Dans une tribune publiée ce mardi, des eurodéputés de gauche et des économistes appellent à la création d'un impôt sur les ultra-riches.
Ils veulent que celle-ci serve à financer "la transition écologique et sociale".

Il n'y a pas qu'en France que ce sujet fait parler. Plus de 130 eurodéputés ont signé une pétition ce mardi en faveur de la création d'un impôt sur la fortune des "ultra-riches" à l'échelle internationale afin de participer à "la transition écologique et sociale". "Ce que nous avons réussi à accomplir pour les multinationales, nous devons désormais le faire pour les grandes fortunes", écrivent, dans une tribune publiée dans Le Monde, Aurore Lalucq (groupe Socialistes et démocrates, gauche) et l'économiste Gabriel Zucman, à l'initiative de cette campagne.

"Notre proposition est simple : instaurer un impôt progressif sur la fortune des ultra-riches à l'échelle internationale afin de réduire les inégalités tout en participant au financement des investissements nécessaires à la transition écologique et sociale", expliquent l'eurodéputée et l'économiste, expert reconnu sur l'évasion fiscale et la taxation des hauts revenus. Les auteurs mentionnent l'idée d'une taxation à 1,5% à partir d'un patrimoine de 50 millions d'euros, tout en affirmant que le niveau exact de l'impôt devra être décidé "collectivement et démocratiquement".

"Elon Musk n’a pas payé un centime en impôts fédéraux"

Aurore Lalucq et Gabriel Zucman appellent l'OCDE et l'ONU à lancer des négociations sur cet impôt, et pressent l'Union européenne à agir vite. "Elon Musk, alors deuxième homme le plus riche du monde, n’a pas payé un centime en impôts fédéraux.
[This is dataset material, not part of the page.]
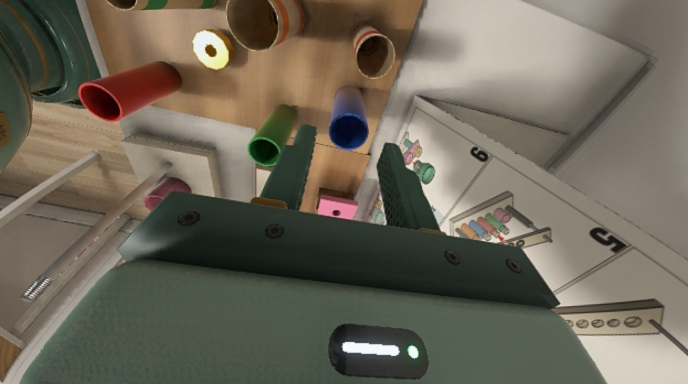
Jeff Bezos, non plus, n’a pas payé d’impôts en 2007, ni en 2011. En France, pays pourtant réputé pour son niveau élevé de taxation, les 370 plus riches familles ne sont effectivement taxées qu’autour de 2 % à 3 %", dénoncent les signataires.

Leur pétition a été signée essentiellement par des députés européens écologistes et de gauche, par une dizaine d'économistes et par des ONG internationales dont Oxfam. 

Pour appuyer leurs propositions, Aurore Lalucq et Gabriel Zucman citent en exemple l'impôt minimum de 15% sur les bénéfices des multinationales, auquel près de 140 pays ont adhéré "quand tout le monde répétait que c'était impossible".